Dimitris Kravaritis

Personal information
- Born: March 28, 1972 (age 54) Greece

Medal record
Men's water polo
Representing Greece
European Games
| Bronze medal – third place | 2015 Baku | Team (coach) |

= Dimitris Kravaritis =

Greek water polo player

Dimitris Kravaritis (Δημήτρης Κραβαρίτης, born 28 March 1972) is a retired Greek water polo player who played his entire career for Olympiacos. He is the current head coach of Greece Junior national water polo team, whom he led to the bronze medal at the 2015 European Games at Baku and the current assistant coach of Greece men's national water polo team as well. He is also the head of Olympiacos Water Polo Academy.

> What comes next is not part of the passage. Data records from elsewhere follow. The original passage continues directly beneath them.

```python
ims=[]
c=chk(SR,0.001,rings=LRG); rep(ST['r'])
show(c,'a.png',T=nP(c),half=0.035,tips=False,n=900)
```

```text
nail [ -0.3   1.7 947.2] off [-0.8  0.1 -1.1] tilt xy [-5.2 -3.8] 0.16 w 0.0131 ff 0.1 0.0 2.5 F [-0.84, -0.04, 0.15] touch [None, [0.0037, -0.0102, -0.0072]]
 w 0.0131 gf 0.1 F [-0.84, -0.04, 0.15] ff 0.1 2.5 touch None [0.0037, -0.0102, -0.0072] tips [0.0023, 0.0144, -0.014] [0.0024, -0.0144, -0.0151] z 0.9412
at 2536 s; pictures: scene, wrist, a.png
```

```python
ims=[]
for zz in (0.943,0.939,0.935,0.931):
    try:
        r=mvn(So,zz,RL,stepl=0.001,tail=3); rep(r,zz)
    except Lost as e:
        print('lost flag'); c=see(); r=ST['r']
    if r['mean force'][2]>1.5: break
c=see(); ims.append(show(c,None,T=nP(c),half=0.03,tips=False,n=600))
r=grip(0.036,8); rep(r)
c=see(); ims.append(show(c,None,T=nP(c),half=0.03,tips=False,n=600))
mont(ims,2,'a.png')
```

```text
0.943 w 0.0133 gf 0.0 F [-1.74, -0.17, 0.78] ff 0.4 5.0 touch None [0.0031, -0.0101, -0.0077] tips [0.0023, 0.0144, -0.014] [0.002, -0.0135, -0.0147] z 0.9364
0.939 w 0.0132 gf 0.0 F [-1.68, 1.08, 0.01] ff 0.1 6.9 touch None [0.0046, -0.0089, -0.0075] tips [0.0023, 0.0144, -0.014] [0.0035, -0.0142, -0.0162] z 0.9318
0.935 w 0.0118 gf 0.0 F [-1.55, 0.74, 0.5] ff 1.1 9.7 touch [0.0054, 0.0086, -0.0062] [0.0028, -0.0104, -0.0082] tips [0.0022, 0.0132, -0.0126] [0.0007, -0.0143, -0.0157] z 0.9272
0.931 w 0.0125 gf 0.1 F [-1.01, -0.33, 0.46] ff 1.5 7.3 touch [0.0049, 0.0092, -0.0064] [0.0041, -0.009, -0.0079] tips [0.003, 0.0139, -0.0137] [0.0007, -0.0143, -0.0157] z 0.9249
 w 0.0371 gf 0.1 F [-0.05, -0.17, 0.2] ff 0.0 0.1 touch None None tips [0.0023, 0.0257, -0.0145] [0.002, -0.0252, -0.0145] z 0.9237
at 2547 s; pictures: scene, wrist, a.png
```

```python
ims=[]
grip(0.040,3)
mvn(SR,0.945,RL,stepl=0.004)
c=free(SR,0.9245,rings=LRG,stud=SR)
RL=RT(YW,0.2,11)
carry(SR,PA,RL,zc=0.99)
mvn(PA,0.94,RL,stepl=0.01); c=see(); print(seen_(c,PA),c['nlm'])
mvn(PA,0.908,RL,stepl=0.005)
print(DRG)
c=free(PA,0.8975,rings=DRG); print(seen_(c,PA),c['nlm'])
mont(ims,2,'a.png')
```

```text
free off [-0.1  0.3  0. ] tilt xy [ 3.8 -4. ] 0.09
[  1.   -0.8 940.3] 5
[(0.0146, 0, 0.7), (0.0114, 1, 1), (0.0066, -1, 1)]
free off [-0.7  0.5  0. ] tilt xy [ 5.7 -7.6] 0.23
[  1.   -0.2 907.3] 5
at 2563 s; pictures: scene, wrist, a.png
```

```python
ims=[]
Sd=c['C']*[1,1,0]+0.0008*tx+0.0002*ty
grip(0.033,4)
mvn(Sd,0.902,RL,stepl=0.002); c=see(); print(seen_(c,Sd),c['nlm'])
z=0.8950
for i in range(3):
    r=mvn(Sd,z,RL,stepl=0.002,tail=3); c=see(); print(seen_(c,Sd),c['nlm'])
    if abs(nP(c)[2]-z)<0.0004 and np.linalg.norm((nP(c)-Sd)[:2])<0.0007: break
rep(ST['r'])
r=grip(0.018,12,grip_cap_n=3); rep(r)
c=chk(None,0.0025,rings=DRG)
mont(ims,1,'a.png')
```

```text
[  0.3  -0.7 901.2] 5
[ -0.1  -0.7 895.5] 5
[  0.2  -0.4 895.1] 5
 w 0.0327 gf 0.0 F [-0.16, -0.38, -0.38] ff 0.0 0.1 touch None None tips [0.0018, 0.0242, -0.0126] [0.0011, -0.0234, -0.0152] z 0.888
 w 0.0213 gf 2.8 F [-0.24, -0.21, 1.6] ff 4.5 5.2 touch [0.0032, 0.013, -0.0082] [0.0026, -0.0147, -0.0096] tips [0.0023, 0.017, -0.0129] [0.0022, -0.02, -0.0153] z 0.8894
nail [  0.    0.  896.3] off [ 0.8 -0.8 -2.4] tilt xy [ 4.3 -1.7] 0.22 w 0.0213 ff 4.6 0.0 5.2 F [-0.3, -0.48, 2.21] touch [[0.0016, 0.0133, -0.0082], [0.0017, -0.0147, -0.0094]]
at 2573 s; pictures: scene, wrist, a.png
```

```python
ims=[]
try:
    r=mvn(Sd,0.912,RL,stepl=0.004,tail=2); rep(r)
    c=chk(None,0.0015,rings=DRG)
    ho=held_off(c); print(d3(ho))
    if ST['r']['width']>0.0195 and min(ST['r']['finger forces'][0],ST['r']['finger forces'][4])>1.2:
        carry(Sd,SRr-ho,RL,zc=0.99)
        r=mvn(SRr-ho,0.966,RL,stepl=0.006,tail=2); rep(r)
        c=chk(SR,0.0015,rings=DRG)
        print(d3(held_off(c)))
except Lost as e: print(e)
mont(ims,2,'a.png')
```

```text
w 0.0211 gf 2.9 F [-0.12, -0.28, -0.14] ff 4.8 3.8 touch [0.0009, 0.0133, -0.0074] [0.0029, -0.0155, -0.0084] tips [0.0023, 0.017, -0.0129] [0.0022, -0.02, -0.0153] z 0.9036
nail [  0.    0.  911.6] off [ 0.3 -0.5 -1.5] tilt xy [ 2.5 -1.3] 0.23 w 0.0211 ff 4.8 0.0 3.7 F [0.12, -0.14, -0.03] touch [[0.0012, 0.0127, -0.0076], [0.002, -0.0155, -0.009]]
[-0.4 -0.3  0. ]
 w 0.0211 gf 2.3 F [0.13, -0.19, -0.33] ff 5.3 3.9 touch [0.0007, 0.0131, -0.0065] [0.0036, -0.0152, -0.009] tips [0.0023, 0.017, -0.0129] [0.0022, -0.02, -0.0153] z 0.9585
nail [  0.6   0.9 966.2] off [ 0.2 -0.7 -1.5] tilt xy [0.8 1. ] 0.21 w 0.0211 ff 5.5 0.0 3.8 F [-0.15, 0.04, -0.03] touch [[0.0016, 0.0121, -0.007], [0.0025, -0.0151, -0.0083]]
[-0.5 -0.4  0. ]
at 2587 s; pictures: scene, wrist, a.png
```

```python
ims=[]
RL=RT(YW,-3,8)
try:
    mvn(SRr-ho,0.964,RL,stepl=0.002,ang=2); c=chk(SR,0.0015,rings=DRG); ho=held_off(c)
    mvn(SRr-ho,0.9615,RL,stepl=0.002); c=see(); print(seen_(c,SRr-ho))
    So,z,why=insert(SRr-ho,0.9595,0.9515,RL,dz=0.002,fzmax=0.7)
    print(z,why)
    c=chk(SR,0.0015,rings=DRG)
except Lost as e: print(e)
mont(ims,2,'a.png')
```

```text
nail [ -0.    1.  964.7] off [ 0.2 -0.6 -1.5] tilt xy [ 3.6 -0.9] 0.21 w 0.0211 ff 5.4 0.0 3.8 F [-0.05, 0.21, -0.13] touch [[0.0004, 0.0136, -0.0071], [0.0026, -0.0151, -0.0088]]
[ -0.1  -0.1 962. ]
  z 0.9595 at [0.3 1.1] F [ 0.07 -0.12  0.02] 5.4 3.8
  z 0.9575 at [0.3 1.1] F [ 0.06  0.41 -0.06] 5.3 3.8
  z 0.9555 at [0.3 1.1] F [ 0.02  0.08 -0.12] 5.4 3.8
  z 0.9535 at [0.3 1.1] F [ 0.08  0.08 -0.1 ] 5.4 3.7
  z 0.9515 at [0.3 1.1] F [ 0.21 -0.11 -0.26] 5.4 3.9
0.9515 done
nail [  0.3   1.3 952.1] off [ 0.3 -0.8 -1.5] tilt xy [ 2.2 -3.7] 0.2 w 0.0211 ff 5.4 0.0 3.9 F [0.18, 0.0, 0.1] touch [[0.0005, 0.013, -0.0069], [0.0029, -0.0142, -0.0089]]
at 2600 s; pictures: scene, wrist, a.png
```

As a player, Kravaritis played his entire career for Olympiacos, where he won numerous titles including the 2002 LEN Champions League. He was also a member of the Greece men's national water polo team. After his retirement, he became head of Olympiacos Academy. Besides his work at the Academy, he was assistant coach of Olympiacos under coaches Vangelis Pateros and Thodoris Vlachos. In 2014 he became assistant coach of Greece men's national water polo team and in 2015 head coach of the Greece Junior national water polo team, whom he led to the bronze medal at the 2015 European Games at Baku.